その成果として作られたものが、「持続可能な開発のための2030アジェンダ」です。
150カ国を超える国の代表者が集まり宣言と、目標が制定されました。それが、MDGsの後継とされる17の目標と169のターゲットからなる「持続可能な開発目標(SDGs)です。

今から約40年前、1978年に作られたワールドピースゲーム(以下、WPG)は、世界の課題解決を目指すシミュレーションゲームです。そこで取り扱われている課題には、気候変動(目標13)や海底生物の問題(目標14)、貧困問題(目標1)、エネルギー問題(目標7)など、SDGsの目標として掲げられている多くを含んでいます。
 WPGの課題は、時代とともに改良が続けられており現在(2019年3月)参加する子どもたちが取り組むのはver.14です。この中には、難民問題(目標10)、そして水の問題(目標6)が加えられています。これらの問題は日本に住んでいるとなかなか身近なものとして捉えにくいとされているものもWPGを通して自分の問題として対峙し、解決に向けて取り組むことができます。
 さらに、目標の17は「パートナーシップで目標を達成しよう」ですが、WPGでは、全ての国、機関が4人で編成されているため一人で課題を解決するのではなく、チームのメンバーと知恵を出し合うことや、協力することが大切です。また、「(どこか一つの国だけでなく)全ての国がスタート時よりも資金が増えていること」が勝利の条件であるがゆえに、最初は、自分の国や機関のことばかりに目が向いていた子どもたちもいつの間にか、「全員で勝利するにはどうすればいいのか」と考え始め、参加者全員で協力し取り組み始めるのです。

 2016年12月に開催したWPGの際には、国連広報センターの方に来ていただく機会があり、子どもたちからの質問に答えていただいたり、「子どもたちが取り組んでいる”クライシス”がまさに今世界のいろんな場所で起こっていて、それらの問題は1つではなく、複雑に絡み合っていること。だから今、国連でもSDGという17の持続開発目標を掲げ取り組みを始めた」というお話をしていただきました。

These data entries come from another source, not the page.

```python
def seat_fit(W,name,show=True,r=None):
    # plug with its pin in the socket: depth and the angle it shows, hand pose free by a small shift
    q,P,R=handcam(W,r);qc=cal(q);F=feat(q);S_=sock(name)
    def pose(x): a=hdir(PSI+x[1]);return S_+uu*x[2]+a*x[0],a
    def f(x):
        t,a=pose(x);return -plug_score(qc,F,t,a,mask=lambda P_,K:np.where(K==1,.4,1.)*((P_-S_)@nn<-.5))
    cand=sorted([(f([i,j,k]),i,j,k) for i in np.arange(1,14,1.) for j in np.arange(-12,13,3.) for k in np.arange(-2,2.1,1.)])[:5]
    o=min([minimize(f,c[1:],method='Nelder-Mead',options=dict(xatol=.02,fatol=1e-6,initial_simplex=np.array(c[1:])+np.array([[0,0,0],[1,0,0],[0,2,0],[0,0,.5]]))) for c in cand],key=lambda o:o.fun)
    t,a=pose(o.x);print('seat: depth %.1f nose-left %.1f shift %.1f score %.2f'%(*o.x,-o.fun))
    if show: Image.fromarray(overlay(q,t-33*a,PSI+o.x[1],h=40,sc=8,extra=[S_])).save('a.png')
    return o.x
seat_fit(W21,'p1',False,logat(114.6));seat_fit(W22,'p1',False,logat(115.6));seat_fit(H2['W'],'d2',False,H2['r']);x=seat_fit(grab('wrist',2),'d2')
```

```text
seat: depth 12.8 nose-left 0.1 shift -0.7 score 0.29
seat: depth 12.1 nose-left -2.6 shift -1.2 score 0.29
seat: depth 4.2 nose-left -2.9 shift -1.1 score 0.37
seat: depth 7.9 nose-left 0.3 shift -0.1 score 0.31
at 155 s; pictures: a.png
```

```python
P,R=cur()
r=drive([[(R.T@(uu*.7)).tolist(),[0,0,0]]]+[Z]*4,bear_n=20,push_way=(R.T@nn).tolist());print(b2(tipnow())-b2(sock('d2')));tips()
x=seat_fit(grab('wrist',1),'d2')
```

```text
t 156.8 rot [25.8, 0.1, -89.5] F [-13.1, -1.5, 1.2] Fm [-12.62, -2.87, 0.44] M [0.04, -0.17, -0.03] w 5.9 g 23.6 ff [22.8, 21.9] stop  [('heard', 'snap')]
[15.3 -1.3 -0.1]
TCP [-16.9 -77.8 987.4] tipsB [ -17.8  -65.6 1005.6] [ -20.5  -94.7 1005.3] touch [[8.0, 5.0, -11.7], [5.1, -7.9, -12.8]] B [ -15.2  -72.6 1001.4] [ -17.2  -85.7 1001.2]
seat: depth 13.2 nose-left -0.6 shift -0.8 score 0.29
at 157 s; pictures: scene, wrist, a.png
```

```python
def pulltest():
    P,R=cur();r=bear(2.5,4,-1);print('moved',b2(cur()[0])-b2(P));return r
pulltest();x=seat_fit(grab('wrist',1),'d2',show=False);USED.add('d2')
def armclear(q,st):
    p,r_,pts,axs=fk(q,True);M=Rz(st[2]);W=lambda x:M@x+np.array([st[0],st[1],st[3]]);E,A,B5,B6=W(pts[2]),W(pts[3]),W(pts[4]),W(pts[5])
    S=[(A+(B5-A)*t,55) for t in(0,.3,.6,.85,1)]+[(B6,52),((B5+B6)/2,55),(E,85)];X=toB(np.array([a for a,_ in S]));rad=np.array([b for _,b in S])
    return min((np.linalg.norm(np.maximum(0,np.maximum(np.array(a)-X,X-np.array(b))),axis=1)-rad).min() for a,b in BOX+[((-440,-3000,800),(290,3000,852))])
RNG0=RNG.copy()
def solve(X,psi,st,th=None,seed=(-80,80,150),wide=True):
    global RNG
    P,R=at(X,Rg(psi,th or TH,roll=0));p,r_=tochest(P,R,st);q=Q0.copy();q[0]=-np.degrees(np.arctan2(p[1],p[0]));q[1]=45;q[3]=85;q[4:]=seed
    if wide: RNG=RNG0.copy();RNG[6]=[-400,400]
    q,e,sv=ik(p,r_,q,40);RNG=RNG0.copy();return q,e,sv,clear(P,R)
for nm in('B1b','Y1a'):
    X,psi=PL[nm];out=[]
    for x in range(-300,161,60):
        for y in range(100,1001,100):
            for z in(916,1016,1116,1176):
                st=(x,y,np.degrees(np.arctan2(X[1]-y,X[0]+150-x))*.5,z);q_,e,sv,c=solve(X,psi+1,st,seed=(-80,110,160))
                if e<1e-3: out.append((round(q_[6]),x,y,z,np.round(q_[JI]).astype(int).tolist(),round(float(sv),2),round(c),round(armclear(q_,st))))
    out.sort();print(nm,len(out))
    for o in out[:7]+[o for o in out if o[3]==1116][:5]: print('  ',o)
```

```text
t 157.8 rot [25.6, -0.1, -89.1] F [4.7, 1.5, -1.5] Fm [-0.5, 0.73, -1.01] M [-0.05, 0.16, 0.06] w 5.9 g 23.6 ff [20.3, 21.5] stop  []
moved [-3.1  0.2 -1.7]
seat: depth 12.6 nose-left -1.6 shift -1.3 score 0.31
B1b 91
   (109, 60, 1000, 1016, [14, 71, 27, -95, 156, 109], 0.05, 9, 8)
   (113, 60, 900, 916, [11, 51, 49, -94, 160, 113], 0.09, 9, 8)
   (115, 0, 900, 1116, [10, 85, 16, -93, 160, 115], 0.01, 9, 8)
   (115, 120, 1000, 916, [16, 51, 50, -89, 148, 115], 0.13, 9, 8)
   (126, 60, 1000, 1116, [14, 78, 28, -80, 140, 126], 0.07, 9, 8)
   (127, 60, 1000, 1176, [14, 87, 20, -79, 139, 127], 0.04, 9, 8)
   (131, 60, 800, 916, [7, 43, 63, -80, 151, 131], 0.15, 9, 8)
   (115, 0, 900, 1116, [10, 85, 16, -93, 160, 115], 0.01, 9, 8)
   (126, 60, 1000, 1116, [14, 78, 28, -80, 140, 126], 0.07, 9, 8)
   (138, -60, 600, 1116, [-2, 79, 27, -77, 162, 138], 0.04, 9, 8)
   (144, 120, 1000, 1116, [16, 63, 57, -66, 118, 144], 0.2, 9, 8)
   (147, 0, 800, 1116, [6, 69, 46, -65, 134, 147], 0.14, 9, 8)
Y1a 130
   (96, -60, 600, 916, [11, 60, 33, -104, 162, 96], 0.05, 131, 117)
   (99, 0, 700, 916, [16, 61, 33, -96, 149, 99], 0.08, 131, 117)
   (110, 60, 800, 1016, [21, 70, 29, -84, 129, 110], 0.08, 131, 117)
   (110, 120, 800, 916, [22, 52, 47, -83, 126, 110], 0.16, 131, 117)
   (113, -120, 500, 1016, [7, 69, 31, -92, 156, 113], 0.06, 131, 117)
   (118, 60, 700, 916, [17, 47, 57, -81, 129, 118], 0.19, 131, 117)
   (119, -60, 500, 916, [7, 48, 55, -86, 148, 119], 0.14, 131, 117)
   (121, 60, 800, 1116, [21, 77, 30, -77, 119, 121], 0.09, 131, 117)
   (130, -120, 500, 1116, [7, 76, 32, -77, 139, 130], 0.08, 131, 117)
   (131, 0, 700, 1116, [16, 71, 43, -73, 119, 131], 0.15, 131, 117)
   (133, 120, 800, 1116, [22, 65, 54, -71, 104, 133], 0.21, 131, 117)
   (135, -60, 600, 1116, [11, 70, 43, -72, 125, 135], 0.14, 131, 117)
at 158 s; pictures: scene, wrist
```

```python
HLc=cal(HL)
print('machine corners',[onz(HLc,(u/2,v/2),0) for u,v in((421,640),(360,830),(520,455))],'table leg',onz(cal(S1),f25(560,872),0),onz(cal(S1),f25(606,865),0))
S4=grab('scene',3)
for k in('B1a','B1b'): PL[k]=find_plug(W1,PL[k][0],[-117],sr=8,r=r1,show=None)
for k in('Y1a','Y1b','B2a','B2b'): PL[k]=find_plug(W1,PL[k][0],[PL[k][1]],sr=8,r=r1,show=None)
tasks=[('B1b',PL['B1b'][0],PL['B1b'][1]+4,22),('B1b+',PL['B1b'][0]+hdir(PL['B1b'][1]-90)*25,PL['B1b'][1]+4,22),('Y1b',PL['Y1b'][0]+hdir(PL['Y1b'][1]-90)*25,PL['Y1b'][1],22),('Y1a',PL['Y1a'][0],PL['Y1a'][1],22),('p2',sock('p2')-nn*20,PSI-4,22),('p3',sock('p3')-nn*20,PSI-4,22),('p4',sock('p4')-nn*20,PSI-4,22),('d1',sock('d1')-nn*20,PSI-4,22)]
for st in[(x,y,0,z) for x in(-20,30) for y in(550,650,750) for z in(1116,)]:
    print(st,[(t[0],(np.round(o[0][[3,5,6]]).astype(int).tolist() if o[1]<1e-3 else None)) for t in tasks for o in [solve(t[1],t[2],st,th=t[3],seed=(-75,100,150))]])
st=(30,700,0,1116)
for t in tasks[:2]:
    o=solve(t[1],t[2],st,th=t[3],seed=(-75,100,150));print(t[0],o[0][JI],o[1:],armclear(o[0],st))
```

SDGsは私たちが取り組むべき大きな目標ですが、その解決に向けてできることのひとつがこのWPGを広げることではないかと強く信じています。そして、まさに今の子どもたちが大人になる頃、WPGに参加した子どもたちが一人でも、その課題解決に貢献する一人として活躍してくれることを強く祈っています。

ワールドピースゲーム・プロジェクト
代表 谷口真里佳
2019年3月2日

SDGSの17の目標(国連広報センター)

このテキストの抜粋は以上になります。